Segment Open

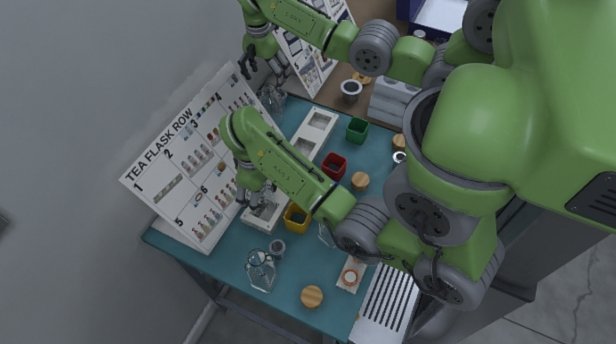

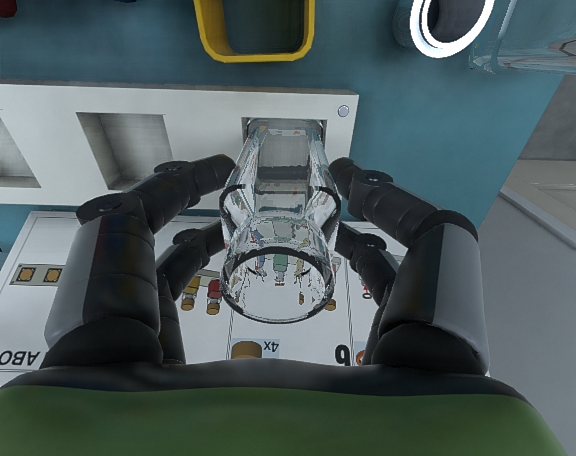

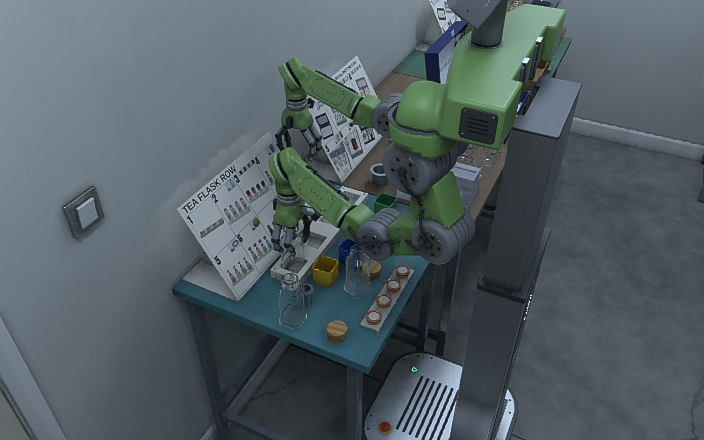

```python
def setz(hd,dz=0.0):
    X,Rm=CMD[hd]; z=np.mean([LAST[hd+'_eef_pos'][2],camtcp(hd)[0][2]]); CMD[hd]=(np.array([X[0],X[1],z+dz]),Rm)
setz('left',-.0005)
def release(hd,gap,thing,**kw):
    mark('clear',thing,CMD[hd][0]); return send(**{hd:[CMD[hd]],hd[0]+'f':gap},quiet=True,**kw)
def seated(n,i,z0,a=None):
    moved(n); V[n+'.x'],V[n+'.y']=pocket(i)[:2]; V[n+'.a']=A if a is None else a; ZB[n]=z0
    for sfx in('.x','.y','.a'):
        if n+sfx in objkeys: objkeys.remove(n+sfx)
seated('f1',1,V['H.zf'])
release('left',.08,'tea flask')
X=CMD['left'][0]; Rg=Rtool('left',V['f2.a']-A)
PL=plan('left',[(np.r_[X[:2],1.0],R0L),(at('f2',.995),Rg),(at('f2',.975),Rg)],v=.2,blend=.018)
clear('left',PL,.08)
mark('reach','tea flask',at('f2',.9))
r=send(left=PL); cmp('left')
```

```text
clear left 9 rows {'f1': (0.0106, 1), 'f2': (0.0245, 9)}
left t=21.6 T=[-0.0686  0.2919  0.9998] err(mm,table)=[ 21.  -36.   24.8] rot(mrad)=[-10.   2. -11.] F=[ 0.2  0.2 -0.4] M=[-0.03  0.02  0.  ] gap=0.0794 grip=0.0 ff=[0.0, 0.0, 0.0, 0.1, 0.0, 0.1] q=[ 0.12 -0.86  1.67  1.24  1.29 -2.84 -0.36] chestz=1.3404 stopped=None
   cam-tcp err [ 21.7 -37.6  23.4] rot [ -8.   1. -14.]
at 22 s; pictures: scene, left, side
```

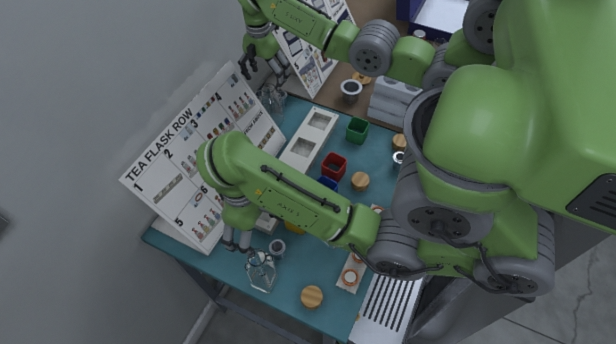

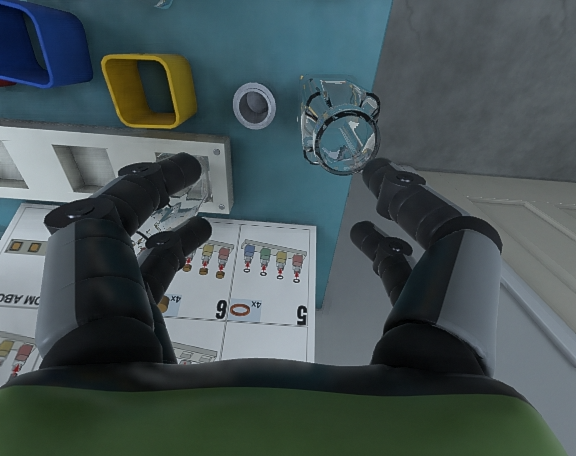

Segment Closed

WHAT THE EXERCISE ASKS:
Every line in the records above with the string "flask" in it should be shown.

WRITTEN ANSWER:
release('left',.08,'tea flask')
mark('reach','tea flask',at('f2',.9))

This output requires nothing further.